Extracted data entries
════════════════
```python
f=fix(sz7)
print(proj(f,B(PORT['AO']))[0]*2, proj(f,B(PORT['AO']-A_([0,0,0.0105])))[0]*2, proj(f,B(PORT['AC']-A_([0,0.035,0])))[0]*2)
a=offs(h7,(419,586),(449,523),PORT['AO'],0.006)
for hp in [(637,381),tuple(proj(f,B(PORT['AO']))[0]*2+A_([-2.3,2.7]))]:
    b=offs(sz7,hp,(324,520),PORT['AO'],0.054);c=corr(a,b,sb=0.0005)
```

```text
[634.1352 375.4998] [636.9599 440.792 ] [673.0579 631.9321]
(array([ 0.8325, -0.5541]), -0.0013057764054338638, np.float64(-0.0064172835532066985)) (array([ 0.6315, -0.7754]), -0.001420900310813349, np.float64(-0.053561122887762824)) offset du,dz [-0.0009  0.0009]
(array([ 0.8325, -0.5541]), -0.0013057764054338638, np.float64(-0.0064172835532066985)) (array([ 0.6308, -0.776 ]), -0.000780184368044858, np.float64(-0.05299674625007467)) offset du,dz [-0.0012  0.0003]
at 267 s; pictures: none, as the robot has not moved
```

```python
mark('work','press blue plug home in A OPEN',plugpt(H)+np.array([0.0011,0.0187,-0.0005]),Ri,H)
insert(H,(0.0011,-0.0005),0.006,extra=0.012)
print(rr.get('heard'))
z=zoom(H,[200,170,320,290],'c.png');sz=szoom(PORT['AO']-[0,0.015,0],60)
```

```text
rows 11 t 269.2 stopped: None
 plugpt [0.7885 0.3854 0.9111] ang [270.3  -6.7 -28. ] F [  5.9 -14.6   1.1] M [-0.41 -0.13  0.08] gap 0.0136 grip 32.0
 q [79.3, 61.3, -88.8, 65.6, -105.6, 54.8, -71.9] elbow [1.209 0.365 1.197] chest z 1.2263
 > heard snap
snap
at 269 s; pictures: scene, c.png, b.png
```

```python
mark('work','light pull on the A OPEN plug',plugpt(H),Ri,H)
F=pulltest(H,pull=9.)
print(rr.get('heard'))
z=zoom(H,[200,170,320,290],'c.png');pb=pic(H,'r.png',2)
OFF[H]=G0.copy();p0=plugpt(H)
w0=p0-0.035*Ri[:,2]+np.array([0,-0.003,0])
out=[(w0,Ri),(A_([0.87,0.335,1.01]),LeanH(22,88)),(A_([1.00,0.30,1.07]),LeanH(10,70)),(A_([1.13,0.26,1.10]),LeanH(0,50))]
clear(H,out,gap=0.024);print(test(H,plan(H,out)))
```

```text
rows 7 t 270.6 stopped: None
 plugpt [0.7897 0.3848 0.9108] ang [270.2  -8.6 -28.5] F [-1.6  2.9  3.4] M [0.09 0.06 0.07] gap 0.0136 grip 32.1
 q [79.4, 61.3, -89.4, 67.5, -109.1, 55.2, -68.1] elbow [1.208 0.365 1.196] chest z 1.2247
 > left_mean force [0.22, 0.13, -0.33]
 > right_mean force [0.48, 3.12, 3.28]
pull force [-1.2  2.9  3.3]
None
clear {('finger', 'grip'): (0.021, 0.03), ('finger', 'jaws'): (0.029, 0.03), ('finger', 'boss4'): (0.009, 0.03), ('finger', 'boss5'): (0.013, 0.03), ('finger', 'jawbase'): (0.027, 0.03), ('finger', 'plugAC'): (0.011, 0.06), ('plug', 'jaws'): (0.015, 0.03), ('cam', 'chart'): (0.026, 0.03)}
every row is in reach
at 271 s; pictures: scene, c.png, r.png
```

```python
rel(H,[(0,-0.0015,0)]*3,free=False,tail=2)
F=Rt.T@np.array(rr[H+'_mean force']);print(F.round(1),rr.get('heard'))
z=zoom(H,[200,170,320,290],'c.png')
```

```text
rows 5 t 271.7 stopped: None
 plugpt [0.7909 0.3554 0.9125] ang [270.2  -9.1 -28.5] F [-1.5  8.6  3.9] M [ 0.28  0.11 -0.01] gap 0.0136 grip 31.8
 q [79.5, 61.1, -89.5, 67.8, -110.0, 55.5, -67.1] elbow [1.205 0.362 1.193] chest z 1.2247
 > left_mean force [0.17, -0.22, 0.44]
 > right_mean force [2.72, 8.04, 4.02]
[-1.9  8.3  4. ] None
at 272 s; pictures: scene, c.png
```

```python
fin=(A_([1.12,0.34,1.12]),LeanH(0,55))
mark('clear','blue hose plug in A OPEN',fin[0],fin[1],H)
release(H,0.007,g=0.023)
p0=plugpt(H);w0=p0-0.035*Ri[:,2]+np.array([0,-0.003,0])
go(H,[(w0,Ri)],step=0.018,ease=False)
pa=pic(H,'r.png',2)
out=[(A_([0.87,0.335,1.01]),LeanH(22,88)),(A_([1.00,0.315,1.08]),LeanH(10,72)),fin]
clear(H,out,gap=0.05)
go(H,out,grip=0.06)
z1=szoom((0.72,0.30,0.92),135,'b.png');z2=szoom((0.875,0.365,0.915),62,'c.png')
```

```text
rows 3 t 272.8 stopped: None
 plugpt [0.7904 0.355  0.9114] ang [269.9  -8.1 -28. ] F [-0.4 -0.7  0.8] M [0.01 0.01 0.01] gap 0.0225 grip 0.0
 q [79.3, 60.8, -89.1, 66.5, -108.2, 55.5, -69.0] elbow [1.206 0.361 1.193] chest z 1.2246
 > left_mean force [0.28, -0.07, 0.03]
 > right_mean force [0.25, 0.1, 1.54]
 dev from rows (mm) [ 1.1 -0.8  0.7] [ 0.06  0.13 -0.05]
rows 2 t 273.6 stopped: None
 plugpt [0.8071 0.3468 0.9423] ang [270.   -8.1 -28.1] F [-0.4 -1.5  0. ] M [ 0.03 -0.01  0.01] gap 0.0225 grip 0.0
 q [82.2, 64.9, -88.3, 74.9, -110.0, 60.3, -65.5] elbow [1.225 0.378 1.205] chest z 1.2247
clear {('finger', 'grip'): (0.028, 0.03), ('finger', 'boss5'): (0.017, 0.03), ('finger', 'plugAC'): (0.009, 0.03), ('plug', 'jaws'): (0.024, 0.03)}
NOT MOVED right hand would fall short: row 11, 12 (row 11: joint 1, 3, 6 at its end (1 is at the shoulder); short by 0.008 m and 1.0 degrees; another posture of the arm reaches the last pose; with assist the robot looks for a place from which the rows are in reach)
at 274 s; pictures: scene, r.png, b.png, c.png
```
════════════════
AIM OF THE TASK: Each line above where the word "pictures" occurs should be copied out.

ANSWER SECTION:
at 267 s; pictures: none, as the robot has not moved
at 269 s; pictures: scene, c.png, b.png
at 271 s; pictures: scene, c.png, r.png
at 272 s; pictures: scene, c.png
at 274 s; pictures: scene, r.png, b.png, c.png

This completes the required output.